タンパク質電気泳動:サイズと電荷でタンパク質を分離
タンパク質電気泳動は、サイズと電荷に基づいてタンパク質を分離するために使用される実験室技術です。この手法は、さまざまなアプリケーションの研究、診断、および臨床設定で広く使用されています。
* タンパク質の識別と定量化: サンプル内の特定のタンパク質の存在と量を決定します。
* タンパク質純度の分析: タンパク質サンプルの均一性の評価。
* タンパク質相互作用の研究: タンパク質が互いにどのように相互作用したり、他の分子と相互作用するかを調査します。
* 病気の診断: 特定の疾患に関連する異常なタンパク質パターンの識別。
タンパク質電気泳動の仕組み:
1。サンプル準備: タンパク質サンプルを緩衝液溶液と混合し、変性(展開)して三次または四次構造を除去し、一次構造(アミノ酸配列)のみを残します。これにより、分離がサイズと充電のみに基づいていることが保証されます。

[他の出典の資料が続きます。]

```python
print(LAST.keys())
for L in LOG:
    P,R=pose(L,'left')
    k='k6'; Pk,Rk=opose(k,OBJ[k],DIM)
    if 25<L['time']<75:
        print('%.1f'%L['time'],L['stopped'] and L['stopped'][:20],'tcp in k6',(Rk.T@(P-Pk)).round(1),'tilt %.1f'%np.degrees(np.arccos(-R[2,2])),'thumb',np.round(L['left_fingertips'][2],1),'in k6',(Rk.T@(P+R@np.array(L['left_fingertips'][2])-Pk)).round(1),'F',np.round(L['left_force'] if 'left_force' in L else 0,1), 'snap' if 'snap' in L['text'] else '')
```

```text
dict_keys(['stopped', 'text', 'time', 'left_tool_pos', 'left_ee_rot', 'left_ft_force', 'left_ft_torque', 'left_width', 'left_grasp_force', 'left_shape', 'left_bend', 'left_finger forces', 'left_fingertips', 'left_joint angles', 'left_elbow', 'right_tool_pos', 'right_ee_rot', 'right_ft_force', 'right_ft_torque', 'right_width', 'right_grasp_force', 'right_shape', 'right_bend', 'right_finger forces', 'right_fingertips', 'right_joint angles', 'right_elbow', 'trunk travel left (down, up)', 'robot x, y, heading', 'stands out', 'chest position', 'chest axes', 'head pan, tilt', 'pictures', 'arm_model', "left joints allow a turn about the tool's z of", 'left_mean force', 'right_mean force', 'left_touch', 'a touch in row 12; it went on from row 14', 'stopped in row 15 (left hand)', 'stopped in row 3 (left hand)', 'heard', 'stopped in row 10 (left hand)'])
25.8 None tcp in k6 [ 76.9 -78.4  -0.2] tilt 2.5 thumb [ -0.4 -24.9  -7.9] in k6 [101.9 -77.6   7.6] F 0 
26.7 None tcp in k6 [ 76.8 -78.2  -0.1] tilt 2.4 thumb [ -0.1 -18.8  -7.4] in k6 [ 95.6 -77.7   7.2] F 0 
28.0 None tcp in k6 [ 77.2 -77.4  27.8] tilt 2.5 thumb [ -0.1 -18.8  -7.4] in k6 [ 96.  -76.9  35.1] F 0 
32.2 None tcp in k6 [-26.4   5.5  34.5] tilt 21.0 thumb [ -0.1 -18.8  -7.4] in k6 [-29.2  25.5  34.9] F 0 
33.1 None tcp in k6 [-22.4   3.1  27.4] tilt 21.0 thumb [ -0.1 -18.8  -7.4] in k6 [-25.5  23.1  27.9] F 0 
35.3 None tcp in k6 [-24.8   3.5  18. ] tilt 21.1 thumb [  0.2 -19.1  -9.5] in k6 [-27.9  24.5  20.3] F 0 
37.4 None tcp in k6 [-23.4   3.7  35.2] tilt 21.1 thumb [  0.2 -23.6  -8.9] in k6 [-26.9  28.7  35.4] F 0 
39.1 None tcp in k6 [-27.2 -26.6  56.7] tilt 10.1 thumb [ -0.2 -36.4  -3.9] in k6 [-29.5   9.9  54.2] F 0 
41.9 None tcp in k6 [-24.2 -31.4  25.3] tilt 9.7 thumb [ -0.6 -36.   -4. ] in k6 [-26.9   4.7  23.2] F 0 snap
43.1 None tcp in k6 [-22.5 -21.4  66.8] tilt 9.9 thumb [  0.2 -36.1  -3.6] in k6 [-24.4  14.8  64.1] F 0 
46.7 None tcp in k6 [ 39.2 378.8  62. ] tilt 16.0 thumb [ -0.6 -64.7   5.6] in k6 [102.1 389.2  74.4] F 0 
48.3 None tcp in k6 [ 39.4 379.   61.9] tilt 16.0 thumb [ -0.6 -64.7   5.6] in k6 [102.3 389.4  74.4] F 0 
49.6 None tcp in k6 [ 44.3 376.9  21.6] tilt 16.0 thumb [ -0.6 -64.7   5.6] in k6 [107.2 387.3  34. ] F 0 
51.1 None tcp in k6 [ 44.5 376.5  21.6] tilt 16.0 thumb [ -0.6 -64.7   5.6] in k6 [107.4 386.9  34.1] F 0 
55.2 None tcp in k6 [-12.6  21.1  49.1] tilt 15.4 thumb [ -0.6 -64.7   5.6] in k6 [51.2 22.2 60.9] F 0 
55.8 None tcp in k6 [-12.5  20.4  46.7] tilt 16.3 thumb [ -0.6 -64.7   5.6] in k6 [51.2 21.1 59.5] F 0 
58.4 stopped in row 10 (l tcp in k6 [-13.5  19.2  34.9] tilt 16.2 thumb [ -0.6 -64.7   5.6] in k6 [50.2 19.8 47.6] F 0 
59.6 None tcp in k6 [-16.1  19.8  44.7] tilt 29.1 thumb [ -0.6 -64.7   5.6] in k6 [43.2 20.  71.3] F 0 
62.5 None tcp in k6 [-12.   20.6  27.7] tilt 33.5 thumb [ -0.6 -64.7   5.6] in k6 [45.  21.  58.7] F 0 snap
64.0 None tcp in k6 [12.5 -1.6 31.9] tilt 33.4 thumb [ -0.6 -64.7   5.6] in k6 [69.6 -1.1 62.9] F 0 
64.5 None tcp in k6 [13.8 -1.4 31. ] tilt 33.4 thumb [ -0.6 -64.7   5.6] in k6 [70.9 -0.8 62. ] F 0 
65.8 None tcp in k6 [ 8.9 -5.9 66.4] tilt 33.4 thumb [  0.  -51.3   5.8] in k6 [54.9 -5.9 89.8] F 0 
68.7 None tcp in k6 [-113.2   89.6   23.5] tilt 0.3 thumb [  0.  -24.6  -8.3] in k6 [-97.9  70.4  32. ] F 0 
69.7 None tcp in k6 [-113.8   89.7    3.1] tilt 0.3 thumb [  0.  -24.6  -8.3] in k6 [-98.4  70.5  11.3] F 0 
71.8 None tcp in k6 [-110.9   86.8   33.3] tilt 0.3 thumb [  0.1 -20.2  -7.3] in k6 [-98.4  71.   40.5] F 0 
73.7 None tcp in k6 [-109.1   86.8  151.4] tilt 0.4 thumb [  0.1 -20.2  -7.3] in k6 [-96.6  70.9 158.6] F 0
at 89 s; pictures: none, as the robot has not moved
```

2。ゲル荷重: 変性したタンパク質混合物は、ゲルマトリックスの上部にあるウェルにロードされます。このマトリックスは、通常、ポリアクリルアミド(PAGE)で作られており、その多様性と特定のサイズの範囲内でタンパク質を分離する能力があります。
3。電気泳動: 電流がゲル全体に適用され、負に帯電したタンパク質が正の電極(アノード)に向かって移動します。移動速度は、タンパク質のサイズと電荷に依存します。
* サイズ: より小さなタンパク質は、ゲルマトリックスを介してより速く移動します。
* チャージ: マイナス電荷が高いタンパク質は、アノードに向かってより速く移動します。
4。タンパク質分離: タンパク質がゲルを介して移動すると、サイズと電荷に基づいて分離されます。より小さく、より負に帯電したタンパク質は、ゲルのさらに下に移動します。
5。視覚化: 電気泳動後、分離されたタンパク質は、次のようなさまざまな方法を使用して視覚化されます。
* クーマシーブルー染色: タンパク質に結合する一般的な染料で、それらを見えるようにします。
* 銀染色: 少量のタンパク質を検出するより敏感な方法。
* Immunoblotting(ウエスタンブロッティング): 抗体を使用してゲル内の特定のタンパク質を検出する技術。
タンパク質電気泳動の種類:
* SDS-PAGE(ドデシル硫酸ナトリウム - ポリアクリルアミドゲル電気泳動): この方法は、主にサイズに基づいてタンパク質を分離するために使用されます。 SDSはタンパク質に結合する洗剤であり、均一な負電荷を与えます。
* ネイティブページ: この方法は、ネイティブの電荷と形状に基づいてタンパク質を分離します。この手法では、タンパク質は変性していません。
* Isoelectric Focusing(IEF): この方法は、タンパク質がゼロの正味電荷を持っているpHである等電点(PI)に基づいてタンパク質を分離します。
タンパク質電気泳動の応用:
* 研究: タンパク質構造、機能、および相互作用の研究。
* 診断: 癌、感染症、遺伝的障害などの疾患の診断。
* 臨床化学: 血液、尿、およびその他の体液中のタンパク質レベルの測定。
* Pharmaceuticals: 新薬の開発とテスト。
結論:
タンパク質電気泳動は、研究者と臨床医がそのサイズと電荷に基づいてタンパク質を分離して分析できるようにする多用途で強力な技術です。さまざまな科学的および医療分野で重要な役割を果たし、タンパク質構造、機能、および疾患プロセスに関する貴重な洞察を提供します。